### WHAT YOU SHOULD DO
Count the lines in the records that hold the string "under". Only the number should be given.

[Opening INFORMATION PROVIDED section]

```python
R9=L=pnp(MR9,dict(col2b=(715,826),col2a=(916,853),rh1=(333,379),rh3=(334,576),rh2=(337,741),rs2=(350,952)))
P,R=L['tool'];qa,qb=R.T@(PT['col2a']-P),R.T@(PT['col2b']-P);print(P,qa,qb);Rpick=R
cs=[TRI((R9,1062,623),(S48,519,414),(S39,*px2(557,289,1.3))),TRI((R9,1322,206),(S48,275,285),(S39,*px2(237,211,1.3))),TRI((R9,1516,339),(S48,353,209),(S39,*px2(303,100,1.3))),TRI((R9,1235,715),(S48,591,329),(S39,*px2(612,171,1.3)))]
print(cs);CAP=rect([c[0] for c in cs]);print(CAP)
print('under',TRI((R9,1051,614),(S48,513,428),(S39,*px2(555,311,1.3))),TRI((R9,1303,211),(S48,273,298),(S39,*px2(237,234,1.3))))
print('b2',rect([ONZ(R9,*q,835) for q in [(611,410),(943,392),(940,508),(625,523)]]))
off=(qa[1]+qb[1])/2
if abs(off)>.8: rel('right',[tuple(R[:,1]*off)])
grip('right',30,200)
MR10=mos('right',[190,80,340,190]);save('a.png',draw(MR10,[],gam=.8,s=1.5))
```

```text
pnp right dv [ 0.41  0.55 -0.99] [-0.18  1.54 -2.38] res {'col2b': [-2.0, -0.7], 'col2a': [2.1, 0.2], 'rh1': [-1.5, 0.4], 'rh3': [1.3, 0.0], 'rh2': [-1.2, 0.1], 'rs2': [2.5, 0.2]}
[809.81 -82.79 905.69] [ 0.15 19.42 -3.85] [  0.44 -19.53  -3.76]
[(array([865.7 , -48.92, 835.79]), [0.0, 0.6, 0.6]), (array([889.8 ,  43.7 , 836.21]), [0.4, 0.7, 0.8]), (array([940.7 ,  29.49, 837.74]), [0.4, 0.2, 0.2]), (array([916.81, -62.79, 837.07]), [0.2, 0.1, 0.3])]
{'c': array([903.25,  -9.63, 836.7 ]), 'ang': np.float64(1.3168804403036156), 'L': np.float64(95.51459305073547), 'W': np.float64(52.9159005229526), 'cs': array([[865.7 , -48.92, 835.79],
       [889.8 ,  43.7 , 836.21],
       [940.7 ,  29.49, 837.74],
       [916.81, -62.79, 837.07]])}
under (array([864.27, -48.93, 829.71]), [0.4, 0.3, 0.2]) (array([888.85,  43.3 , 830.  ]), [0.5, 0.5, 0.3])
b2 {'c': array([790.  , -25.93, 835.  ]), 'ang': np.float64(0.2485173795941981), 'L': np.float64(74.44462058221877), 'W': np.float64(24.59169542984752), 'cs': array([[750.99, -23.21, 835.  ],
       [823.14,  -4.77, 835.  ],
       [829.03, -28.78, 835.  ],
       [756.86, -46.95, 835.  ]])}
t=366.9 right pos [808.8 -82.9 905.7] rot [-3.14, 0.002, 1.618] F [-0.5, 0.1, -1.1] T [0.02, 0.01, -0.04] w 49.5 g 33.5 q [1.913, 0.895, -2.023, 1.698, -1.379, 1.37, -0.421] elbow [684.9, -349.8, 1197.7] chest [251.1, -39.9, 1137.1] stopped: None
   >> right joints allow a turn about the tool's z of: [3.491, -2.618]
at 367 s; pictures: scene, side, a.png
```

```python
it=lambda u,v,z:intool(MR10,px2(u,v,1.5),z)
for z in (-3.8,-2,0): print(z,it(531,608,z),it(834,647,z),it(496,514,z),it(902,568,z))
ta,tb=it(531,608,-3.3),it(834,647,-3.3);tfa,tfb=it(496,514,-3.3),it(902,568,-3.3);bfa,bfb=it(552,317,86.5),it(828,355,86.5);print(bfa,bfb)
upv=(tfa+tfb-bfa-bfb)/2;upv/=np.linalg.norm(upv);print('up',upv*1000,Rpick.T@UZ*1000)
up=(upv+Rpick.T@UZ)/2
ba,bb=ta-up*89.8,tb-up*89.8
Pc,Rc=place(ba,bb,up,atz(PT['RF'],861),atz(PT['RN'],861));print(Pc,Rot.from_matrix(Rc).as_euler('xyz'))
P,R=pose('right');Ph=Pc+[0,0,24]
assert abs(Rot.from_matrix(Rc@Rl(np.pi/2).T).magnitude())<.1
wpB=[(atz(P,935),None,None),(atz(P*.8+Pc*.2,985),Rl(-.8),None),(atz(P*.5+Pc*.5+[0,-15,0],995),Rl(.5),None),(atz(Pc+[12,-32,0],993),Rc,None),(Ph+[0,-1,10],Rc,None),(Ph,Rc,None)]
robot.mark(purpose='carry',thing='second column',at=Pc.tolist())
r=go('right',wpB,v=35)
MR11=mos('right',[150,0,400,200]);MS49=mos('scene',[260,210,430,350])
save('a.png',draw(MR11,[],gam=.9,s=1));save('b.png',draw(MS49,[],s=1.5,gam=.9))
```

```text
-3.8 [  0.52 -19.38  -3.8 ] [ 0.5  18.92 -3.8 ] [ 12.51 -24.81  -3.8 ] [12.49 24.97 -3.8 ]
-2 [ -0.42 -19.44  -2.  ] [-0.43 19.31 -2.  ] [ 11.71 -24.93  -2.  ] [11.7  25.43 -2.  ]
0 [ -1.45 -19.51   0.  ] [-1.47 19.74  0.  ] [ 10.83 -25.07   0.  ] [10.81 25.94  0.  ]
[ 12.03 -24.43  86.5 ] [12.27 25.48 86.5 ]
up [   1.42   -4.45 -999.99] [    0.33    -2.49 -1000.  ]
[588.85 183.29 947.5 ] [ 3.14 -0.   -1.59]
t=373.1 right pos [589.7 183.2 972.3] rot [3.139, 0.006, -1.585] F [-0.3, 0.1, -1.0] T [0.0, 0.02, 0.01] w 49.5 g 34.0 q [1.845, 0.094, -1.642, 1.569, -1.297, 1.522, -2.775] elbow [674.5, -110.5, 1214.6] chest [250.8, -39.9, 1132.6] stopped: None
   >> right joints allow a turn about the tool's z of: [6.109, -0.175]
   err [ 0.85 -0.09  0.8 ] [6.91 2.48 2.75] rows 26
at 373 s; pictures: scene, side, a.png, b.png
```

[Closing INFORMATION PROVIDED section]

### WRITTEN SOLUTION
2